Sólo con el dolor de la caída pudimos notar la presencia de aquella piedra y
muy confiados damos pasos firmes para seguir. La misma piedra, la caída un poco
más fuerte, un golpe que resuena (adentro, donde están los sentimientos).
Preguntarse a uno mismo puede atemorizar, es más fácil jurar un nunca más y
levantarse tembloroso. Pero el paso es más dificultoso, la piedra más grande,
las piernas más torpes, los ojos ciegos y ya la caída parece voluntaria. Un
poco ese dolor que sentimos lo padecemos, y otro poco lo apreciamos. ¿Qué está
tan bien aquel mal que no podemos (o queremos) seguir? ¿Acaso tenemos anudada
la piedra a los pies?
Siempre hay voces, conciencias que no son la nuestra, que
nos quieren ayudar, manos voluntarias que nos levantan, brazos que nos
abrazan mientras nos secan cuidadosas las lágrimas. Y nosotros, enceguecidos,
lastimados, furiosos (con nosotros mismos) vacilamos y avanzamos. ¡Qué gran
soberbia! ¡Qué gran error! Nos atrevemos a avanzar sin enfrentar la pregunta
interior. Por supuesto, somos más fuertes. Por supuesto, caemos mejor. Pero
caemos, al fin. ¿Qué más le falta a este lacerado cuerpo sufrir para cuidarse?
¿Qué buscan estas ilusiones ciegas encontrar en el fondo del suelo al tropezar?
¿Qué están intentando estas ganas de fallar siempre igual? Con sollozos
caprichosos no se va a solucionar. Seguir sangrando por la herida no nos va a
curar.
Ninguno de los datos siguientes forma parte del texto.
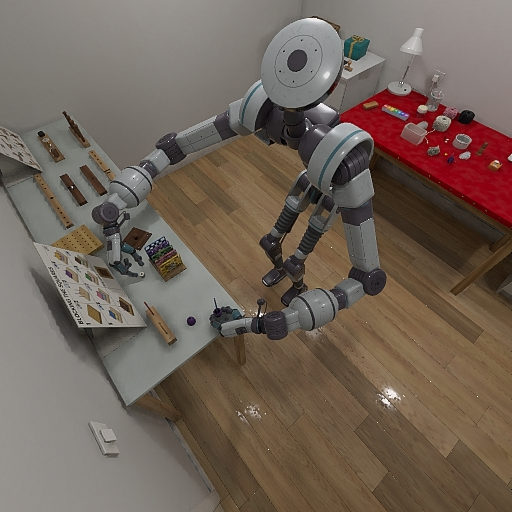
Para verlo primero hay que reconocerlo, para aprenderlo hay que
padecerlo.
Un poco locos, asustados, quebrados y con el orgullo herido
lo enfrentamos, la pregunta ¿Por qué apostamos por una piedra que no nos da un
lugar firme en el que pisar?
La respuesta es tuya. Es mía. Es suya. Es propia. No importa
qué ojos la vean si son los nuestros los que la deben aceptar. Algunos cobardes
acotan “la verdad duele”, deberían saber que más duele tropezarse con la
mentira una y otra vez.
No lo niego más, ya no vuelvo a tropezar. Esta batalla no la
gané, la aprendí. De esta guerra me llevo las heridas como lecciones de la vida.
No me asusta volver a errar, pero no vuelvo en esta vida a chocar contra esa
piedra, ya muy chica, ya muy obvia, ya muy resentida. Que vengan otros tiempos,
otros errores y otros aciertos. Que me jueguen las cartas del azar. Con el
cuerpo encogido de dolor, los ojos todavía húmedos de llorar, me voy, entendí
que se puede seguir el camino, se puede ver cuando uno decide mirar, se puede
enfrentar cuando se tiene el coraje suficiente de saber la verdad.
Los fallos
son nuestros, propios, seguirá tropezando quien vea culpable a la piedra.
La piedra no se va a mover de su lugar, no se va a achicar
para dejarte pasar, no va a cambiar para dejar de ser piedra. La piedra solo es
la experiencia que te va a quedar.
Te tropezarás, me dijo la vida, tantas veces como sean
necesarias para que entiendas qué grande sos y qué chica es la piedra.